Complete step-by-step answer:
Consider the Left hand side of the equation
\[\dfrac{{\cos \theta - \sin \theta + 1}}{{\cos \theta + \sin \theta - 1}}\]
Group together the term \[(1 - \sin \theta )\] from both numerator and denominator
\[ \Rightarrow \dfrac{{\cos \theta + (1 - \sin \theta )}}{{\cos \theta - (1 - \sin \theta )}}\]
Rationalize the fraction by multiplying both numerator and denominator by \[\cos \theta + (1 - \sin \theta )\].
\[
\Rightarrow \dfrac{{\cos \theta + (1 - \sin \theta )}}{{\cos \theta - (1 - \sin \theta )}} \times \dfrac{{\cos \theta + (1 - \sin \theta )}}{{\cos \theta + (1 - \sin \theta )}} \\
\Rightarrow \dfrac{{{{\left( {\cos \theta + (1 - \sin \theta )} \right)}^2}}}{{\left( {\cos \theta - (1 - \sin \theta )} \right) \times \left( {\cos \theta - (1 - \sin \theta )} \right)}} \\
\]
Using the property \[(a + b)(a - b) = {a^2} - {b^2}\], where \[a = \cos \theta ,b = (1 - \sin \theta )\]

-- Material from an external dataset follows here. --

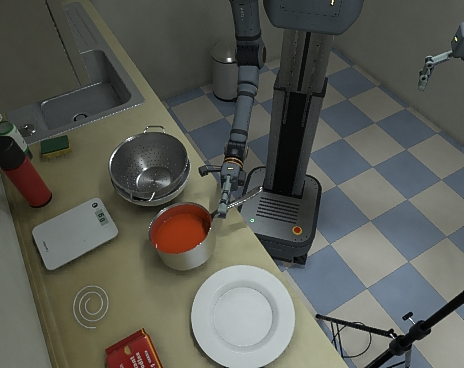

\[ \Rightarrow \dfrac{{{{\left( {\cos \theta + (1 - \sin \theta )} \right)}^2}}}{{\left( {{{\cos }^2}\theta - {{(1 - \sin \theta )}^2}} \right)}}\]
Now opening the squares using the property \[{(a - b)^2} = {a^2} + {b^2} - 2ab\] in denominator and the property \[{(a + b)^2} = {a^2} + {b^2} + 2ab\] in the numerator.
\[
\Rightarrow \dfrac{{\left( {{{\cos }^2}\theta + {{(1 - \sin \theta )}^2} + 2\cos \theta (1 - \sin \theta )} \right)}}{{\left( {{{\cos }^2}\theta - (1 + {{\sin }^2}\theta - 2\sin \theta )} \right)}} \\
\Rightarrow \dfrac{{\left( {{{\cos }^2}\theta + (1 + {{\sin }^2}\theta - 2\sin \theta ) + 2\cos \theta - 2\cos \theta \sin \theta } \right)}}{{\left( {{{\cos }^2}\theta - 1 - {{\sin }^2}\theta + 2\sin \theta } \right)}} \\
\Rightarrow \dfrac{{\left( {{{\cos }^2}\theta + 1 + {{\sin }^2}\theta - 2\sin \theta + 2\cos \theta - 2\cos \theta \sin \theta } \right)}}{{\left( {{{\cos }^2}\theta - 1 - {{\sin }^2}\theta + 2\sin \theta } \right)}} \\
\]
Now we pair up the terms that can be transformed using trigonometric identities.
\[ \Rightarrow \dfrac{{\left( {({{\cos }^2}\theta + {{\sin }^2}\theta ) + 1 - 2\sin \theta + 2\cos \theta - 2\cos \theta \sin \theta } \right)}}{{\left( {{{\cos }^2}\theta - 1 - {{\sin }^2}\theta + 2\sin \theta } \right)}}\]
We know that \[{\cos ^2}\theta + {\sin ^2}\theta = 1 \Rightarrow {\cos ^2}\theta = 1 - {\sin ^2}\theta \]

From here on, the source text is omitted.